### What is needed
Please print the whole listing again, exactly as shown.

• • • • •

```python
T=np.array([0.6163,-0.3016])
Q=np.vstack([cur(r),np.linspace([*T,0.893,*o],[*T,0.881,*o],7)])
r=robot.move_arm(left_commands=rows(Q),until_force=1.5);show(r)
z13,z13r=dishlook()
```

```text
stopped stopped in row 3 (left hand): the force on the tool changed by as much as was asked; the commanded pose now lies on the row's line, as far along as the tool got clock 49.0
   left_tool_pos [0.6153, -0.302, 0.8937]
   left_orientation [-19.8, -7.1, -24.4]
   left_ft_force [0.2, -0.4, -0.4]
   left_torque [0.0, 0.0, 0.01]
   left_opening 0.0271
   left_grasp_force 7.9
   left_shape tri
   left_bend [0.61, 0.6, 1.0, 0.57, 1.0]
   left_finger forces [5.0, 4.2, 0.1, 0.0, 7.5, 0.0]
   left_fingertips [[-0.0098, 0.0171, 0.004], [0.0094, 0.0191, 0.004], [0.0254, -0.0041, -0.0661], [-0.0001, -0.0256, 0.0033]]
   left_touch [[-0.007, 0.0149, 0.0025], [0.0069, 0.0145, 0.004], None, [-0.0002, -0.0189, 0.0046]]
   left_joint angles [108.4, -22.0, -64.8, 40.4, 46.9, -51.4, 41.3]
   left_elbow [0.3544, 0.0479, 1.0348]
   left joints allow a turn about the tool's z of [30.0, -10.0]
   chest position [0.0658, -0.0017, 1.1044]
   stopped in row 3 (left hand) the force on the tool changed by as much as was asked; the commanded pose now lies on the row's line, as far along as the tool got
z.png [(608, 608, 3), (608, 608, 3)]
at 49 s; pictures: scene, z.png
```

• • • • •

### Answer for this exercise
```python
T=np.array([0.6163,-0.3016])
Q=np.vstack([cur(r),np.linspace([*T,0.893,*o],[*T,0.881,*o],7)])
r=robot.move_arm(left_commands=rows(Q),until_force=1.5);show(r)
z13,z13r=dishlook()
```

```text
stopped stopped in row 3 (left hand): the force on the tool changed by as much as was asked; the commanded pose now lies on the row's line, as far along as the tool got clock 49.0
   left_tool_pos [0.6153, -0.302, 0.8937]
   left_orientation [-19.8, -7.1, -24.4]
   left_ft_force [0.2, -0.4, -0.4]
   left_torque [0.0, 0.0, 0.01]
   left_opening 0.0271
   left_grasp_force 7.9
   left_shape tri
   left_bend [0.61, 0.6, 1.0, 0.57, 1.0]
   left_finger forces [5.0, 4.2, 0.1, 0.0, 7.5, 0.0]
   left_fingertips [[-0.0098, 0.0171, 0.004], [0.0094, 0.0191, 0.004], [0.0254, -0.0041, -0.0661], [-0.0001, -0.0256, 0.0033]]
   left_touch [[-0.007, 0.0149, 0.0025], [0.0069, 0.0145, 0.004], None, [-0.0002, -0.0189, 0.0046]]
   left_joint angles [108.4, -22.0, -64.8, 40.4, 46.9, -51.4, 41.3]
   left_elbow [0.3544, 0.0479, 1.0348]
   left joints allow a turn about the tool's z of [30.0, -10.0]
   chest position [0.0658, -0.0017, 1.1044]
   stopped in row 3 (left hand) the force on the tool changed by as much as was asked; the commanded pose now lies on the row's line, as far along as the tool got
z.png [(608, 608, 3), (608, 608, 3)]
at 49 s; pictures: scene, z.png
```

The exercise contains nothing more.